Flash Fiction Friday…

Since I have a welter of writings scattered here and there I thought I’d start a series, culling various pieces from piles of papers. There is no set word count here; it could be from 100-1,000. I believe this simple exercise will allow me to free up the writer’s block that sometimes plagues me. (Especially now, since I am engaged in NANOWRIMO.)

Anyway, here is my first post of flash fiction, fashioned from my own prompt. It just came to me out of the blue one night, right before bed.

Thank you for stopping by.

The Cornfield

Effie was barefoot and giggling as she sprinted ahead of me, down the dusty dirt trail, wearing her usual summer clothes, frayed cutoff jeans and a billowing white shirt tied at the belly, her long curly auburn hair flowing over her shoulders, running just ahead of me past the bend, and me only knowing you left the trail by the broken stalk to my left, sticking out of place, as though the unity and wholeness of the cornfield was somehow breached, now broken.

I stopped at the break and, in the distance, I heard your laughter. I plunged into the fragrant stalks, breaking my own fair share, laughing to myself as I sought you through the dense vivid green foliage, the tasseled ripening corn tickling my arms as I raced forward, searching for that unseen mirth. I ran, wondering how you could be so far ahead, marveling at your grace, your speed, your ebullience, your loveliness.

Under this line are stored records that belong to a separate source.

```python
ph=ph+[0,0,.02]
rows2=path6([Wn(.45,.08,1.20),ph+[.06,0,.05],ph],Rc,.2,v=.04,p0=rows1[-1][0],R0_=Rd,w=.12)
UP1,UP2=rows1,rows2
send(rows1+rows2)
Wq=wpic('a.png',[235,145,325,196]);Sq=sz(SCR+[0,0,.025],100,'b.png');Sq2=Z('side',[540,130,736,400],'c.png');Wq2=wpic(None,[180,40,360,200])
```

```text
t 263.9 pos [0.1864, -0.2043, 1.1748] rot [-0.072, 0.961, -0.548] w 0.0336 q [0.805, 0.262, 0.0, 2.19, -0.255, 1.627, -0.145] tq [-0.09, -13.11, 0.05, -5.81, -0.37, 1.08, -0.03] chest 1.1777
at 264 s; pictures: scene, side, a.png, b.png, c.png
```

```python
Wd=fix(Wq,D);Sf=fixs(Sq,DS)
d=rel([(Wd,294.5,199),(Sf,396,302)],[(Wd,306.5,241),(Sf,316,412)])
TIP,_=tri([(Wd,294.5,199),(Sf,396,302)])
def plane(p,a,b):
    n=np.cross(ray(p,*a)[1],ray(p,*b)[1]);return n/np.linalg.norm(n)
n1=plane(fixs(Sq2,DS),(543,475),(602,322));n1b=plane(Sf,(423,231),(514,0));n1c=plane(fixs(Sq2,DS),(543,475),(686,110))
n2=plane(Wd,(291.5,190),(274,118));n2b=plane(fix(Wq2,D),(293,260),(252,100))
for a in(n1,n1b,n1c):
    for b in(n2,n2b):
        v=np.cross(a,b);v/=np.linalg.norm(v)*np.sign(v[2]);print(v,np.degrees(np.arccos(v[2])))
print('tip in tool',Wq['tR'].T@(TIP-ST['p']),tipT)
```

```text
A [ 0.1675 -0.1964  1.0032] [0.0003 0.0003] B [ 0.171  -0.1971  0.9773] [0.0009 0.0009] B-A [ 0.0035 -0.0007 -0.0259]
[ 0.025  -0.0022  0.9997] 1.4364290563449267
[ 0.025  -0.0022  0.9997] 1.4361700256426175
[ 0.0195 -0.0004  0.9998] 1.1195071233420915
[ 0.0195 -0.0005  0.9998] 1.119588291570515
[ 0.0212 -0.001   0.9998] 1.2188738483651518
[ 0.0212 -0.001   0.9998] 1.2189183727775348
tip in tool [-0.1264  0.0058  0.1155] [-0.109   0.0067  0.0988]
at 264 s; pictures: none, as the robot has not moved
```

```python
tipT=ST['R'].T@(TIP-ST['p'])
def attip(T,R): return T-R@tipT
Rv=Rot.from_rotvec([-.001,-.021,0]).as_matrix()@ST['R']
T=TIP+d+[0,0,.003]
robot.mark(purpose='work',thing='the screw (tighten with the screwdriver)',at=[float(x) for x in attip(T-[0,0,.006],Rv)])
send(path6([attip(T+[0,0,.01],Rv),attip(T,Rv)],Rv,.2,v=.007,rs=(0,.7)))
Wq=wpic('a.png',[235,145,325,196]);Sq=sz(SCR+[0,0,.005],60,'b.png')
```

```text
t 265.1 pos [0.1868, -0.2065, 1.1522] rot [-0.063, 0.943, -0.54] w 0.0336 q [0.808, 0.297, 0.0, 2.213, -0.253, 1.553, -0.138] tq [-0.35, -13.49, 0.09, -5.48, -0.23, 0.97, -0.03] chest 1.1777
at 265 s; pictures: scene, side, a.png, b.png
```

Yes, we were only 14. Well, you were; I was 12. But I knew, deep down, that I felt something toward you, something inexplicable, something warm and comfortable and pleasing.

And you were out there, somewhere, laughing in the wind, nothing but vast fields of brilliant blue spread out above, us running and slapping at lush green stalks as we raced through the field, me winded and excited and wishing to just gather you in my arms, to hold you, breathe you in, to fall amongst the shattered verdant limbs and let the full sun embrace our youthful giggling madness.

word count: 257

 

Copyright, Paul Grignon – 2017 All Rights Reserved.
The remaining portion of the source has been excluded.